Diet Fallacy #10: “Your diet should consist of a certain fixed ratio of protein / fat / carbs”
Ori Hofmekler
September 20, 2005 09:18 AM
Diet Fallacy #10: "Your diet should consist of a certain fixed ratio of protein / fat / carbs"
The suggestion that there is one nutritional ratio of protein /fat/carbs that fits all humans is ludicrous.
So is the notion that there is an ideal "Zone" upon which all humans reach peak performance.
There isn't yet any substantiated scientific evidence to back up these claims. In fact, quite the opposite: there is a substantial amount of evidence that humans have primarily adapted to thrive while rotating between different seasonal foods and thus different ratios of macronutrients.
Furthermore, due to the primal necessity to survive on different accessible food sources (i.e. vegetarian or animal food) humans were forced to cycle their diet and adapt to different ratios of protein/fat/carbs. There is no "one ratio that fits all".

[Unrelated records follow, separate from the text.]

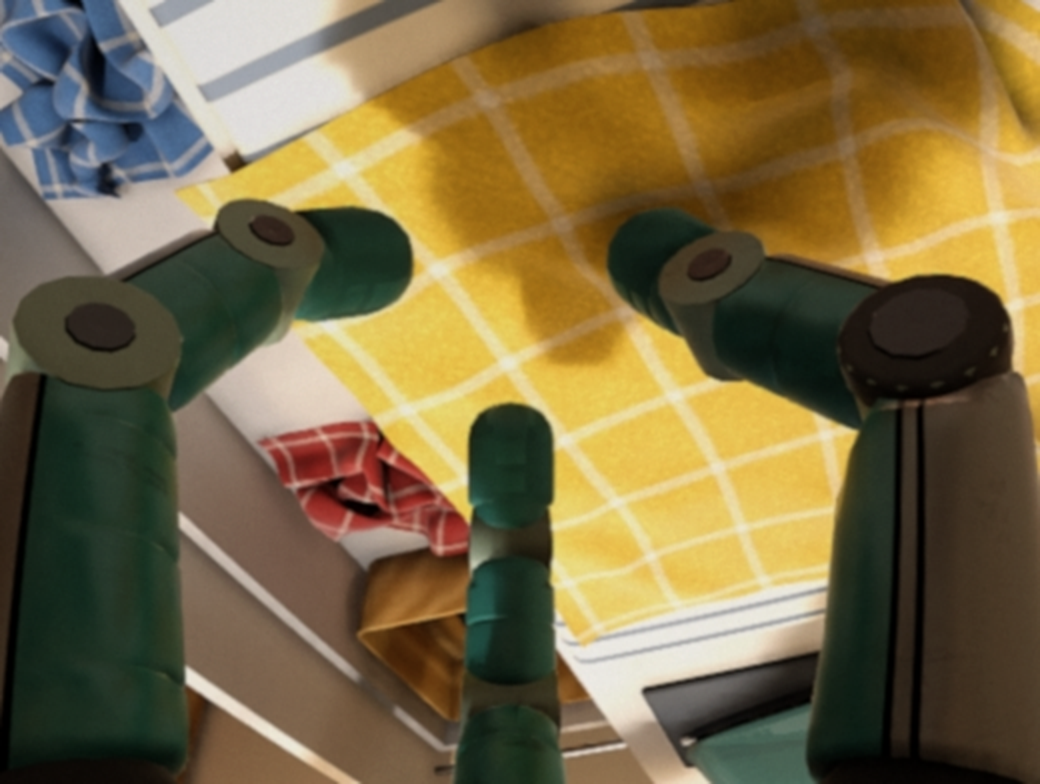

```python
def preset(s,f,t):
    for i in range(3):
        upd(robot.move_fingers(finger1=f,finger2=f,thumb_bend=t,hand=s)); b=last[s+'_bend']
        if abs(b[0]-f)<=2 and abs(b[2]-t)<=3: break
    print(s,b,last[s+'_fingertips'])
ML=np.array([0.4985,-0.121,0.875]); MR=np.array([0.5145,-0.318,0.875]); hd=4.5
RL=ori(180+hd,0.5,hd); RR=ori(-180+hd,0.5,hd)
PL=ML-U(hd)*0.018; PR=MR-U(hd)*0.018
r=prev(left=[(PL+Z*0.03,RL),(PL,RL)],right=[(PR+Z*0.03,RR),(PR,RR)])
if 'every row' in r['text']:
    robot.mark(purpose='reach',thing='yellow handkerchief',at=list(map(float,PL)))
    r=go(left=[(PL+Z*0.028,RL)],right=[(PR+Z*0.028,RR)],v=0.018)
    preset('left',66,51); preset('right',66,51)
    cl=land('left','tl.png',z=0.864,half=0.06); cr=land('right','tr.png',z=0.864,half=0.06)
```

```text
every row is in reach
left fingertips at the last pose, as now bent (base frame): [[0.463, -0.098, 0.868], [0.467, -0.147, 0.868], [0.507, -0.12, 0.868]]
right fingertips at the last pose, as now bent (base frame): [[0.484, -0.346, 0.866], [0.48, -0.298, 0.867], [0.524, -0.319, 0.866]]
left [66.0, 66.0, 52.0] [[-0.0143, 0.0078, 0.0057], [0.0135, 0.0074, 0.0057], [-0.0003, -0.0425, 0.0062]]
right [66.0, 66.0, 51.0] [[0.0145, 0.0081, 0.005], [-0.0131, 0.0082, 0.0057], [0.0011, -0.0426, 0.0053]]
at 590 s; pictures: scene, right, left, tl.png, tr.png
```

It has been established that people in different climates differ in their capacity to utilize foods. By virtue of adaptation to the arctic climate, Inuits fare better on raw fish and blubber. Native Africans who have adapted to a warm, tropical climate, survive better on grains or fruits.
The notion of a fixed ratio of protein/fat/carbs is an attempt to apply an over-simplistic theory to a desperate demand by the diet-addicts for a quick fix.
When it comes down to nutrition there is no quick fix and for that matter no fixed ratios.
The ongoing debate between the original 30/30/60 ratios versus the 40/30/30 or the 45/25/30 is essentially a dog chasing its own tail. It's noting more than a well-orchestrated marketing scheme to feed the addiction to fads.
Scientists contest that we carry the same genes as our ancestors, the cavemen. Our body is therefore primarily adapted to better survive on food and exercise that closely mimics the way we ate and lived about 10,000 years ago.
Does it make sense that while fighting for survival in hard primal conditions, the caveman had the time and means to carefully measure the ratio between protein fat and carbs in his meals so that he would be in the "Zone"?